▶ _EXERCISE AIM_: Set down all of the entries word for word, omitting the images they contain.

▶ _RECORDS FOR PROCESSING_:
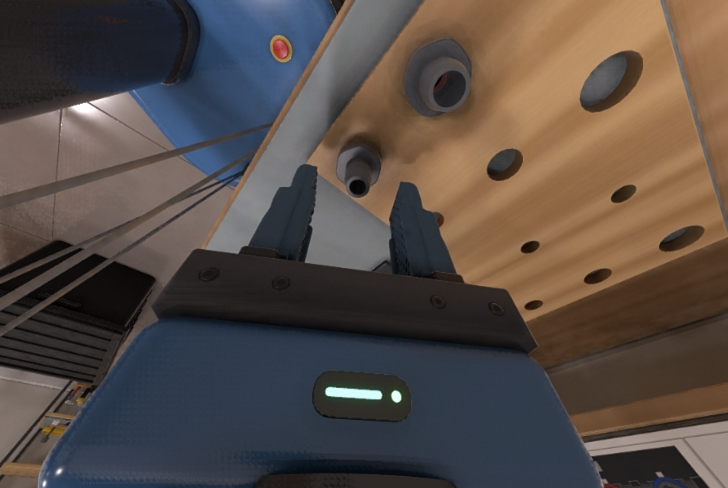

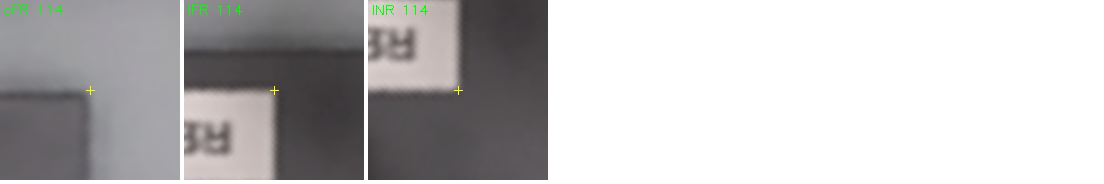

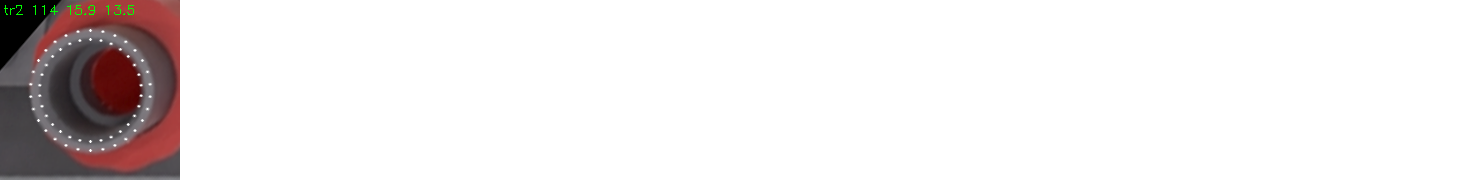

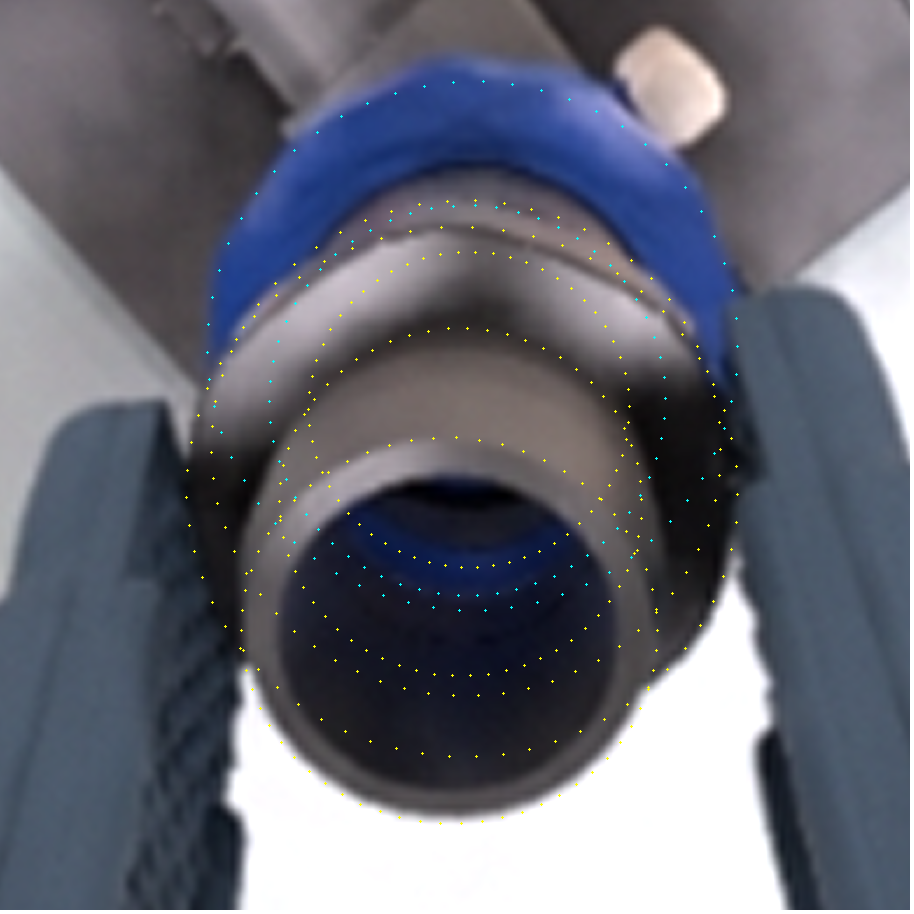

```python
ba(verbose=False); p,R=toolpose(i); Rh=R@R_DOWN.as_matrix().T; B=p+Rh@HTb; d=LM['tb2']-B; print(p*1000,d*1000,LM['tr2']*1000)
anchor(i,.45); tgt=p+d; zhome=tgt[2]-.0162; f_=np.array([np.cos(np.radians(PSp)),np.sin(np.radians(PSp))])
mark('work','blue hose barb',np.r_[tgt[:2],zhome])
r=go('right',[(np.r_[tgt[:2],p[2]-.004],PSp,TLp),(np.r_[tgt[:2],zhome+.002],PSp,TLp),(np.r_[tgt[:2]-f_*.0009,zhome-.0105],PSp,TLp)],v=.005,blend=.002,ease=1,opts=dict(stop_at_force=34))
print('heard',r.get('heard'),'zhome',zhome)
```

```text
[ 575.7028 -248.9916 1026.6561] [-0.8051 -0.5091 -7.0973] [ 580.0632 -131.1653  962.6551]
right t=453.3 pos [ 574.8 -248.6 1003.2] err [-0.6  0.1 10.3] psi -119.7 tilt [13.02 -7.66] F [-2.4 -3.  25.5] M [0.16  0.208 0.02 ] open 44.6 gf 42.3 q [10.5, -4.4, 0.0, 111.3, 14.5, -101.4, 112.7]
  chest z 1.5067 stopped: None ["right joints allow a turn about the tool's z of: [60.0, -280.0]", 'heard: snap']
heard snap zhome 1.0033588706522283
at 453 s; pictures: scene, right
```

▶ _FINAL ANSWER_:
```python
ba(verbose=False); p,R=toolpose(i); Rh=R@R_DOWN.as_matrix().T; B=p+Rh@HTb; d=LM['tb2']-B; print(p*1000,d*1000,LM['tr2']*1000)
anchor(i,.45); tgt=p+d; zhome=tgt[2]-.0162; f_=np.array([np.cos(np.radians(PSp)),np.sin(np.radians(PSp))])
mark('work','blue hose barb',np.r_[tgt[:2],zhome])
r=go('right',[(np.r_[tgt[:2],p[2]-.004],PSp,TLp),(np.r_[tgt[:2],zhome+.002],PSp,TLp),(np.r_[tgt[:2]-f_*.0009,zhome-.0105],PSp,TLp)],v=.005,blend=.002,ease=1,opts=dict(stop_at_force=34))
print('heard',r.get('heard'),'zhome',zhome)
```

```text
[ 575.7028 -248.9916 1026.6561] [-0.8051 -0.5091 -7.0973] [ 580.0632 -131.1653  962.6551]
right t=453.3 pos [ 574.8 -248.6 1003.2] err [-0.6  0.1 10.3] psi -119.7 tilt [13.02 -7.66] F [-2.4 -3.  25.5] M [0.16  0.208 0.02 ] open 44.6 gf 42.3 q [10.5, -4.4, 0.0, 111.3, 14.5, -101.4, 112.7]
  chest z 1.5067 stopped: None ["right joints allow a turn about the tool's z of: [60.0, -280.0]", 'heard: snap']
heard snap zhome 1.0033588706522283
at 453 s; pictures: scene, right
```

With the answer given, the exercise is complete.